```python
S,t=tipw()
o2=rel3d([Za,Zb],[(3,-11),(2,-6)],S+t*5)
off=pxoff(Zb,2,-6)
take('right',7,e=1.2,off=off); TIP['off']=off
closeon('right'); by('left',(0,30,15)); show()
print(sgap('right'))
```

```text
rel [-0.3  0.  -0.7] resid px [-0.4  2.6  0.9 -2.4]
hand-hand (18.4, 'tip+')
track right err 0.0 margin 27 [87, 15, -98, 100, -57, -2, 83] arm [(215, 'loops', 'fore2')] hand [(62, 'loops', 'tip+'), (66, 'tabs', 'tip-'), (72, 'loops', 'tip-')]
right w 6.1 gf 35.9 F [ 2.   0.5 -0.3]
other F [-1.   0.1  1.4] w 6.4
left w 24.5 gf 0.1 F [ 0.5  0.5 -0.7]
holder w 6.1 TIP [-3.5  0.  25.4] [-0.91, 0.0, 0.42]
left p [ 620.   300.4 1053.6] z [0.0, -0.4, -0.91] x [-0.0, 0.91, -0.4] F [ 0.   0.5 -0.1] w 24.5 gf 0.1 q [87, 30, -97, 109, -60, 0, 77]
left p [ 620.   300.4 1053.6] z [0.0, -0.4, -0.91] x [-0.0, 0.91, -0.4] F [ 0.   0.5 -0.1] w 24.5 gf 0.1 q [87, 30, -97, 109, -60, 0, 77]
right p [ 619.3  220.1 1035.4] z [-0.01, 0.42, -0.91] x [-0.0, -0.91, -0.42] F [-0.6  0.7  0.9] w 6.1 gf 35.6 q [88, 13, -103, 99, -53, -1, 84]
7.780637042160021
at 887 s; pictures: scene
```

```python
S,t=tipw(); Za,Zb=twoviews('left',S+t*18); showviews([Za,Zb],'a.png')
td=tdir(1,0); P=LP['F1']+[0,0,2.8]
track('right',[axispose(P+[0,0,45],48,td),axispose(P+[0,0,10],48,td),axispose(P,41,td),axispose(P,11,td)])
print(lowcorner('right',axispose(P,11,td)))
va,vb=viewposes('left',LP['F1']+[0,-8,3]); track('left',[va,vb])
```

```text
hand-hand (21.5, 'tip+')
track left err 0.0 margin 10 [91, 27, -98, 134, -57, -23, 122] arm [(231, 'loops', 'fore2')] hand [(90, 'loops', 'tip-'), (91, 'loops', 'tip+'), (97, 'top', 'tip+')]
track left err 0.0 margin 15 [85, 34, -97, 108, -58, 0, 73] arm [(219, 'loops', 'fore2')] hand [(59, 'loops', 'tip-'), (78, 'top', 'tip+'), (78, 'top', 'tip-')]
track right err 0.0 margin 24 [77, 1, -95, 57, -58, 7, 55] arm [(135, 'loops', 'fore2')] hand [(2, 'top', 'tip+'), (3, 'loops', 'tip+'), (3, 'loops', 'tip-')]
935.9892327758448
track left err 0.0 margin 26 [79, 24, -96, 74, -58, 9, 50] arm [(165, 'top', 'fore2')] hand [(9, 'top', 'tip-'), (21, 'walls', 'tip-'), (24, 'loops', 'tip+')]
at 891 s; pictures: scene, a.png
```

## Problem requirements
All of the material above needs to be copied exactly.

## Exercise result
```python
S,t=tipw()
o2=rel3d([Za,Zb],[(3,-11),(2,-6)],S+t*5)
off=pxoff(Zb,2,-6)
take('right',7,e=1.2,off=off); TIP['off']=off
closeon('right'); by('left',(0,30,15)); show()
print(sgap('right'))
```

```text
rel [-0.3  0.  -0.7] resid px [-0.4  2.6  0.9 -2.4]
hand-hand (18.4, 'tip+')
track right err 0.0 margin 27 [87, 15, -98, 100, -57, -2, 83] arm [(215, 'loops', 'fore2')] hand [(62, 'loops', 'tip+'), (66, 'tabs', 'tip-'), (72, 'loops', 'tip-')]
right w 6.1 gf 35.9 F [ 2.   0.5 -0.3]
other F [-1.   0.1  1.4] w 6.4
left w 24.5 gf 0.1 F [ 0.5  0.5 -0.7]
holder w 6.1 TIP [-3.5  0.  25.4] [-0.91, 0.0, 0.42]
left p [ 620.   300.4 1053.6] z [0.0, -0.4, -0.91] x [-0.0, 0.91, -0.4] F [ 0.   0.5 -0.1] w 24.5 gf 0.1 q [87, 30, -97, 109, -60, 0, 77]
left p [ 620.   300.4 1053.6] z [0.0, -0.4, -0.91] x [-0.0, 0.91, -0.4] F [ 0.   0.5 -0.1] w 24.5 gf 0.1 q [87, 30, -97, 109, -60, 0, 77]
right p [ 619.3  220.1 1035.4] z [-0.01, 0.42, -0.91] x [-0.0, -0.91, -0.42] F [-0.6  0.7  0.9] w 6.1 gf 35.6 q [88, 13, -103, 99, -53, -1, 84]
7.780637042160021
at 887 s; pictures: scene
```

```python
S,t=tipw(); Za,Zb=twoviews('left',S+t*18); showviews([Za,Zb],'a.png')
td=tdir(1,0); P=LP['F1']+[0,0,2.8]
track('right',[axispose(P+[0,0,45],48,td),axispose(P+[0,0,10],48,td),axispose(P,41,td),axispose(P,11,td)])
print(lowcorner('right',axispose(P,11,td)))
va,vb=viewposes('left',LP['F1']+[0,-8,3]); track('left',[va,vb])
```

```text
hand-hand (21.5, 'tip+')
track left err 0.0 margin 10 [91, 27, -98, 134, -57, -23, 122] arm [(231, 'loops', 'fore2')] hand [(90, 'loops', 'tip-'), (91, 'loops', 'tip+'), (97, 'top', 'tip+')]
track left err 0.0 margin 15 [85, 34, -97, 108, -58, 0, 73] arm [(219, 'loops', 'fore2')] hand [(59, 'loops', 'tip-'), (78, 'top', 'tip+'), (78, 'top', 'tip-')]
track right err 0.0 margin 24 [77, 1, -95, 57, -58, 7, 55] arm [(135, 'loops', 'fore2')] hand [(2, 'top', 'tip+'), (3, 'loops', 'tip+'), (3, 'loops', 'tip-')]
935.9892327758448
track left err 0.0 margin 26 [79, 24, -96, 74, -58, 9, 50] arm [(165, 'top', 'fore2')] hand [(9, 'top', 'tip-'), (21, 'walls', 'tip-'), (24, 'loops', 'tip+')]
at 891 s; pictures: scene, a.png
```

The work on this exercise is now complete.